Interesting history (that I did not know about). Seems the Eiffel Tower wasn't always a beloved icon in France.

'Odious Column' of Metal - T

On May 15, the Eiffel Tower, the world's most celebrated monument and the iconic symbol of Paris, celebrates its 120th anniversary. Strikingly, the fame and allure of this improbable wrought-iron masterpiece have only grown with the passing decades....

[mpeiffel] 
The Eiffel Tower during construction. © Getty Images

... Open to the elements, enveloped in Eiffel's distinctive design, visitors can see and touch parts of the 18,038 pieces of iron (welded together with 2.5 million rivets) as they ascend heavenward.

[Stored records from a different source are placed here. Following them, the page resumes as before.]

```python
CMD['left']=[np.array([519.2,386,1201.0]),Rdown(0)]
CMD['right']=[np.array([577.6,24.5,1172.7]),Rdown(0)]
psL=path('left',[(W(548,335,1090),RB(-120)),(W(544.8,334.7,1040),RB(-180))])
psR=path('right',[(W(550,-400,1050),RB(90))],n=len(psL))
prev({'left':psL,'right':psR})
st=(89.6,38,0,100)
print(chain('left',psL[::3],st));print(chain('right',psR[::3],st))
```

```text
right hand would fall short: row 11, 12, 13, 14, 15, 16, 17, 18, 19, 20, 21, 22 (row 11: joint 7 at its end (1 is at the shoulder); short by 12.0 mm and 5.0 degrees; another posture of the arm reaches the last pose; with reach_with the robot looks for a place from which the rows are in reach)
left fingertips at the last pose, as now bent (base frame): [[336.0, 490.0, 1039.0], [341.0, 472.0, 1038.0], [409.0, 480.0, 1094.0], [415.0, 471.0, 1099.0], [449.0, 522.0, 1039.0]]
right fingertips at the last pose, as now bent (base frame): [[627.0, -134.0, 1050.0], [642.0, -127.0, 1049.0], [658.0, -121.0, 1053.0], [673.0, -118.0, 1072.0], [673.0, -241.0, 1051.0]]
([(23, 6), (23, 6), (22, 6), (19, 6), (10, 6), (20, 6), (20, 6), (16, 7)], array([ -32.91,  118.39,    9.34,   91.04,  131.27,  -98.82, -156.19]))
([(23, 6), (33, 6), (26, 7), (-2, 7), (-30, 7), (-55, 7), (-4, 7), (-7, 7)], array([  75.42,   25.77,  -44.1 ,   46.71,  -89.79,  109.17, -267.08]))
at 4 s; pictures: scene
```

The tower is so beloved that few today remember the storm of vitriol, mockery and lawsuits provoked by its selection as the startling centerpiece of the 1889 Paris Exposition Universelle. (One of the losing entries was a gigantic working guillotine!) Even as Eiffel was breaking ground by the Seine River in February 1887, 47 of France's greatest names decried in a letter to Le Temps the "odious column of bolted metal." What person of good taste, this flock of intellectuals asked, could endure the thought of this "dizzily ridiculous tower dominating Paris like a black and gigantic factory chimney, crushing [all] beneath its barbarous mass"? The revered painters Ernest Meissonier and William-Adolphe Bouguereau, writers Guy de Maupassant and Alexandre Dumas fils, composer Charles Gounod and architect Charles Garnier all signed this epistolary call to arms, stating that "the Eiffel Tower, which even commercial America would not have, is without a doubt the dishonor of Paris."
Gustave Eiffel, a self-made millionaire whose firm constructed much-admired bridges all over the world, happily twitted his critics: "They begin by declaring that my tower is not French. It is big enough and clumsy enough for the English or Americans, but it is not our style, they say. We are more occupied by little artistic bibelots. . . . Why should we not show the world what we can do in the way of great engineering projects?"

More at link above...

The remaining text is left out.